Jo 1 Antibodies, IgG, Serum
Evaluating patients with signs and symptoms compatible with a connective tissue disease, especially those patients with muscle pain and limb weakness, concomitant pulmonary signs and symptoms, Raynaud’s phenomenon, and arthritis
Clinical Information Discusses physiology, pathophysiology, and general clinical aspects, as they relate to a laboratory test
Jo 1 (histidyl tRNA synthetase) is a member of the amino acyl-tRNA synthetase family of enzymes found in all nucleated cells. Jo 1 antibodies in patients with polymyositis bind to conformational epitopes of the enzyme protein and inhibit its catalytic activity in vitro.(1)
Jo 1 antibodies are a marker for the disease polymyositis, and occur most commonly in myositis patients who also have interstitial lung disease. The antibodies occur in up to 50% of patients with interstitial pulmonary fibrosis and symmetrical polyarthritis.(2)
See Connective Tissue Disease Cascade (CTDC) in Special Instructions and Optimized Laboratory Testing for Connective Tissue Diseases in Primary Care: The Mayo Connective Tissue Diseases Cascade in Publications.

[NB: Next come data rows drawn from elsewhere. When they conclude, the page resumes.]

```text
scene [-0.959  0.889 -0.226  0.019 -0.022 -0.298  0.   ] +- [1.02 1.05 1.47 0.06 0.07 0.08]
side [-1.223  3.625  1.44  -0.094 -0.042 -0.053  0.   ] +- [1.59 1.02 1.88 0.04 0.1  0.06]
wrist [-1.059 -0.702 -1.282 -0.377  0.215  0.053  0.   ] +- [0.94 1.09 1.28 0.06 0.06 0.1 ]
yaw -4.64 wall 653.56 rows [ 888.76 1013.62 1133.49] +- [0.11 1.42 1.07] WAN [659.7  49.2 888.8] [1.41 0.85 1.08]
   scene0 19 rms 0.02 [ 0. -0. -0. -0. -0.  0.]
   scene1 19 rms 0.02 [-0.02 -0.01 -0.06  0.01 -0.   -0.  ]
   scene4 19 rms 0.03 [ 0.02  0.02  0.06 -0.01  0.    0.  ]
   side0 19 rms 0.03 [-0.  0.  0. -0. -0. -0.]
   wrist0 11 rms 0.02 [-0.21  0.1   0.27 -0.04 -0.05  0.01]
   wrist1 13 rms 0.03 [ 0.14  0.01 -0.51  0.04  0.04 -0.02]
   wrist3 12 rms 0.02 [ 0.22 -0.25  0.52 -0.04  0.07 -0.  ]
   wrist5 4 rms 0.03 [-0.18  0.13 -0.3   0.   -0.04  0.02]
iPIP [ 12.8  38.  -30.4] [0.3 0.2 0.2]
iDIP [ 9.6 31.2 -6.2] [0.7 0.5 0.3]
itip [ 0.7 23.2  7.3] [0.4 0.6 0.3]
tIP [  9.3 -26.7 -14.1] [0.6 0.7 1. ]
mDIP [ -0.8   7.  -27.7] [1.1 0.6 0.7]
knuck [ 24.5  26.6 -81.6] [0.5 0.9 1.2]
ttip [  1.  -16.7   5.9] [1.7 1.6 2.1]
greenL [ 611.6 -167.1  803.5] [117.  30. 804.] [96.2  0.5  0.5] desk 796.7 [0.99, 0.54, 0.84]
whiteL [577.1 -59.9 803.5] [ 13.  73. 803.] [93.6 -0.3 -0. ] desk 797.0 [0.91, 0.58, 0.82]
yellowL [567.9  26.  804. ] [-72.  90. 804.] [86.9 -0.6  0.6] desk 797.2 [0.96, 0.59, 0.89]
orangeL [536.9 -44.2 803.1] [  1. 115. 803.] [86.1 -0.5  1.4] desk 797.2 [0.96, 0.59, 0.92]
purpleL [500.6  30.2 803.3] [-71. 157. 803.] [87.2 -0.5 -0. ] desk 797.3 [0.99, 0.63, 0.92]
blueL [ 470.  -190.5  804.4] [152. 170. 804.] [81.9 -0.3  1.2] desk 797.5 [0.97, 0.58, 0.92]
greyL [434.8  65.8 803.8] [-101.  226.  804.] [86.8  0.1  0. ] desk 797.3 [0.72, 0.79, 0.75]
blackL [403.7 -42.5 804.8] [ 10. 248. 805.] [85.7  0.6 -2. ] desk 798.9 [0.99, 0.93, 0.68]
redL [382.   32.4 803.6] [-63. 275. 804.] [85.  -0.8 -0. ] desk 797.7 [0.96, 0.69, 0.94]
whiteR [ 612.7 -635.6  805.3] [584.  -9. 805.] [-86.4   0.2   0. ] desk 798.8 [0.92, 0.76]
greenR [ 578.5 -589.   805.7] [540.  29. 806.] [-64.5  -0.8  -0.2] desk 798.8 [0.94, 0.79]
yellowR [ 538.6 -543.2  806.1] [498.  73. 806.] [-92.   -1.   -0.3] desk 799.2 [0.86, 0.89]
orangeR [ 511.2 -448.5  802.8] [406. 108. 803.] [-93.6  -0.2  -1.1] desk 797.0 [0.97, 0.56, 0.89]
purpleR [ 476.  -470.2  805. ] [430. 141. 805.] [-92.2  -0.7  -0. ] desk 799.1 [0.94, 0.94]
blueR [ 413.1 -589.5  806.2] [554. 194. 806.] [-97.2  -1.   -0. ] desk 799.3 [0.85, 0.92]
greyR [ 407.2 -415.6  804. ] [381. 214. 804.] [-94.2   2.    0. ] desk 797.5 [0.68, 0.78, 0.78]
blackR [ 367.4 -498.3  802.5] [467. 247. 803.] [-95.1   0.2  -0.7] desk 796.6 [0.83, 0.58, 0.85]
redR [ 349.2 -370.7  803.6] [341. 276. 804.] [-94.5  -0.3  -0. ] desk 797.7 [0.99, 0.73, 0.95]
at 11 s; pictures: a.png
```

Reference Values Describes reference intervals and additional information for interpretation of test results. May include intervals based on age and sex when appropriate. Intervals are Mayo-derived, unless otherwise designated. If an interpretive report is provided, the reference value field will state this.
<1.0 U (negative)
> or =1.0 U (positive)
Reference values apply to all ages.
A positive result for Jo 1 antibodies is consistent with the diagnosis of polymyositis and suggests an increased risk of pulmonary involvement with fibrosis in such patients.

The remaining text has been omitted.